Ayant fini mon petit tour, je me décidai à redescendre dans le village afin de prendre mon petit déjeuner en compagnie de ma famille d’accueil, la famille Dulkir. Trois enfants allant de 8 à 17 ans. Ils avaient était impressionnés par mon histoire et voulaient absolument m’aider du mieux qu’ils pussent, comment leur expliquer que c’était quelque chose d’impossible ? Je me trouvais dans une impasse, dont les murs étaient en acier forgé et où la seule arme à ma disposition était un bout de bois. J’étais pour ainsi dire, perdu. Et je ne pouvais pas non plus rester chez eux, sachant parfaitement que mon frère était capable de revenir pour les exterminer.
- Ersten, reste avec nous encore quelques jours !
- Je partirai dans dix jours, je ne peux pas me permettre de vous mettre en danger
- Ohhhhhh mais tu dois encore m’apprendre ta technique là !
- Dix jours suffiront amplement Philip !
Philip Dulkir était le plus petit de la famille, à 8 ans il était passionné par la Marine et répétait à qui voulait l’entendre qu’il deviendrait Amiral en Chef, et je dois dire que c’était quelque chose de tout à fait probable, étant donné l’entrain avec lequel il s’entrainait, il était déjà plus fort que tous les gamins de son âge.
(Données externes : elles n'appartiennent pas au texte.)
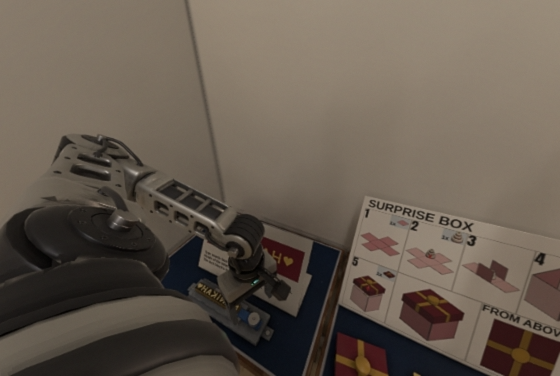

En seulement deux jours il était devenu fan de moi et essayait tant bien que mal de répéter chacun de mes mouvements, c’était amusant, il me rappelait Quinn sur certains points.
- Va pas te faire mal gamin, t’as tout ton temps pour devenir marin
- C’est toi le gamin Famir ! Et j’veux pas être marin j’veux être amiral gros nul !
Famir était l’aîné de la famille, 17 ans et la tête pleine de rêve, c’était un grand gaillard, travailleur et appliqué il avait arrêté les cours pour devenir le plus grand des menuisiers n’ayant jamais existé, c’était une bonne idée, la menuiserie rapportait énormément et apporter le respect de toutes les classes confondues, c’était un métier vraiment utile.
- Ne brise pas les rêves de notre petit frère idiot, aide le plutôt en lui construisant un bateau !
- Un bateau pour aller ou Julia ? On est à 40 miles de la première mer, tu vois ce petit luron faire tout le trajet un bateau sur le dos ?
En s’imaginant la scène, tout le monde éclata de rire, Julia était la sœur des deux gaillards, à 15 ans elle était une élève appliquée et intéressée et elle me demandait souvent de l’aide pour ses devoirs, pour comprendre le pourquoi du comment, même si ses yeux trahissaient son attirance pour moi, je restais relativement à l’écart de toute proposition, car je ne voulais pas d’engagement avec personne, sachant pertinemment que la plus grande faiblesse des guerriers résulte dans leur attachement à leurs proches. Pour battre mon frère, je devais être seul.